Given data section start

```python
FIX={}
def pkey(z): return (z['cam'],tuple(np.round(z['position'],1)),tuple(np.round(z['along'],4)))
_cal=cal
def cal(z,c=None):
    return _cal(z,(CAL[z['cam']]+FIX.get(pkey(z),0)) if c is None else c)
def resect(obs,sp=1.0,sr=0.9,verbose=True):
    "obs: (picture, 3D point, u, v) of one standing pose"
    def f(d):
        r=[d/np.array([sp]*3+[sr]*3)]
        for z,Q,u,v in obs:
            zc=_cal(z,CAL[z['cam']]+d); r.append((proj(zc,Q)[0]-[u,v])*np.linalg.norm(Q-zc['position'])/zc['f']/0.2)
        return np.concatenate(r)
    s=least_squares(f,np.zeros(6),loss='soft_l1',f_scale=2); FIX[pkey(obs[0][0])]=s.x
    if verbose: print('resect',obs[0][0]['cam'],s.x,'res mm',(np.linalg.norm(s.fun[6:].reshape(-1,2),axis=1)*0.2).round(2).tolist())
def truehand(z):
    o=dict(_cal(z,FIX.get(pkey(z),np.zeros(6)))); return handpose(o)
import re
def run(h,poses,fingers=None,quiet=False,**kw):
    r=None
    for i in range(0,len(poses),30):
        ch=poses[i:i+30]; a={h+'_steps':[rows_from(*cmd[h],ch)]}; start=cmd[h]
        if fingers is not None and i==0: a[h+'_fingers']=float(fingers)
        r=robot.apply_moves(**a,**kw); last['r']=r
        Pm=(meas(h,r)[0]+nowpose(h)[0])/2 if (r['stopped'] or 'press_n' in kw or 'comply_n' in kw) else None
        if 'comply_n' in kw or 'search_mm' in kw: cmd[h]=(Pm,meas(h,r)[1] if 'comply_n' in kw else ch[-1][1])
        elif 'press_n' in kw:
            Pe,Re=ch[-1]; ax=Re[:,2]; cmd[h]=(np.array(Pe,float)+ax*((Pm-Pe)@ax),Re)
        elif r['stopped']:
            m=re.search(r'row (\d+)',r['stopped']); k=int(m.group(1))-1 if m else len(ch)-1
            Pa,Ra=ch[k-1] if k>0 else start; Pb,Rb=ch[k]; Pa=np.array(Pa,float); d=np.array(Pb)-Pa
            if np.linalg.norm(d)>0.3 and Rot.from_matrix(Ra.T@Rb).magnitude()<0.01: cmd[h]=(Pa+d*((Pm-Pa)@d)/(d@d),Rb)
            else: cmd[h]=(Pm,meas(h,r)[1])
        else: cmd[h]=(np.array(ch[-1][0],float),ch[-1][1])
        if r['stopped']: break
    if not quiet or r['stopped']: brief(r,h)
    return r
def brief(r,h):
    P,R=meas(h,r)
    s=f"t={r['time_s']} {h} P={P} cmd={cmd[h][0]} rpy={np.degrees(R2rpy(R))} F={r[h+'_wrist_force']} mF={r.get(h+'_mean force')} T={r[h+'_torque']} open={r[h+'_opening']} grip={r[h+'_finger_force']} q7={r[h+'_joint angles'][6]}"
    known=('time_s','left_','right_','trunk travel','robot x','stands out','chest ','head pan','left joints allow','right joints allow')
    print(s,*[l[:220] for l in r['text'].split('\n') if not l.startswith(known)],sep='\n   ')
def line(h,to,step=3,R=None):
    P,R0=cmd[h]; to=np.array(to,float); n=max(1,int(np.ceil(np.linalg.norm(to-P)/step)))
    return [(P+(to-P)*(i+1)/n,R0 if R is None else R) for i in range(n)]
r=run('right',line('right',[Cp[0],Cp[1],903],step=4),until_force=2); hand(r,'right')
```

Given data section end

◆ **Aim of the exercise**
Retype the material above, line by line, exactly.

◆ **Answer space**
```python
FIX={}
def pkey(z): return (z['cam'],tuple(np.round(z['position'],1)),tuple(np.round(z['along'],4)))
_cal=cal
def cal(z,c=None):
    return _cal(z,(CAL[z['cam']]+FIX.get(pkey(z),0)) if c is None else c)
def resect(obs,sp=1.0,sr=0.9,verbose=True):
    "obs: (picture, 3D point, u, v) of one standing pose"
    def f(d):
        r=[d/np.array([sp]*3+[sr]*3)]
        for z,Q,u,v in obs:
            zc=_cal(z,CAL[z['cam']]+d); r.append((proj(zc,Q)[0]-[u,v])*np.linalg.norm(Q-zc['position'])/zc['f']/0.2)
        return np.concatenate(r)
    s=least_squares(f,np.zeros(6),loss='soft_l1',f_scale=2); FIX[pkey(obs[0][0])]=s.x
    if verbose: print('resect',obs[0][0]['cam'],s.x,'res mm',(np.linalg.norm(s.fun[6:].reshape(-1,2),axis=1)*0.2).round(2).tolist())
def truehand(z):
    o=dict(_cal(z,FIX.get(pkey(z),np.zeros(6)))); return handpose(o)
import re
def run(h,poses,fingers=None,quiet=False,**kw):
    r=None
    for i in range(0,len(poses),30):
        ch=poses[i:i+30]; a={h+'_steps':[rows_from(*cmd[h],ch)]}; start=cmd[h]
        if fingers is not None and i==0: a[h+'_fingers']=float(fingers)
        r=robot.apply_moves(**a,**kw); last['r']=r
        Pm=(meas(h,r)[0]+nowpose(h)[0])/2 if (r['stopped'] or 'press_n' in kw or 'comply_n' in kw) else None
        if 'comply_n' in kw or 'search_mm' in kw: cmd[h]=(Pm,meas(h,r)[1] if 'comply_n' in kw else ch[-1][1])
        elif 'press_n' in kw:
            Pe,Re=ch[-1]; ax=Re[:,2]; cmd[h]=(np.array(Pe,float)+ax*((Pm-Pe)@ax),Re)
        elif r['stopped']:
            m=re.search(r'row (\d+)',r['stopped']); k=int(m.group(1))-1 if m else len(ch)-1
            Pa,Ra=ch[k-1] if k>0 else start; Pb,Rb=ch[k]; Pa=np.array(Pa,float); d=np.array(Pb)-Pa
            if np.linalg.norm(d)>0.3 and Rot.from_matrix(Ra.T@Rb).magnitude()<0.01: cmd[h]=(Pa+d*((Pm-Pa)@d)/(d@d),Rb)
            else: cmd[h]=(Pm,meas(h,r)[1])
        else: cmd[h]=(np.array(ch[-1][0],float),ch[-1][1])
        if r['stopped']: break
    if not quiet or r['stopped']: brief(r,h)
    return r
def brief(r,h):
    P,R=meas(h,r)
    s=f"t={r['time_s']} {h} P={P} cmd={cmd[h][0]} rpy={np.degrees(R2rpy(R))} F={r[h+'_wrist_force']} mF={r.get(h+'_mean force')} T={r[h+'_torque']} open={r[h+'_opening']} grip={r[h+'_finger_force']} q7={r[h+'_joint angles'][6]}"
    known=('time_s','left_','right_','trunk travel','robot x','stands out','chest ','head pan','left joints allow','right joints allow')
    print(s,*[l[:220] for l in r['text'].split('\n') if not l.startswith(known)],sep='\n   ')
def line(h,to,step=3,R=None):
    P,R0=cmd[h]; to=np.array(to,float); n=max(1,int(np.ceil(np.linalg.norm(to-P)/step)))
    return [(P+(to-P)*(i+1)/n,R0 if R is None else R) for i in range(n)]
r=run('right',line('right',[Cp[0],Cp[1],903],step=4),until_force=2); hand(r,'right')
```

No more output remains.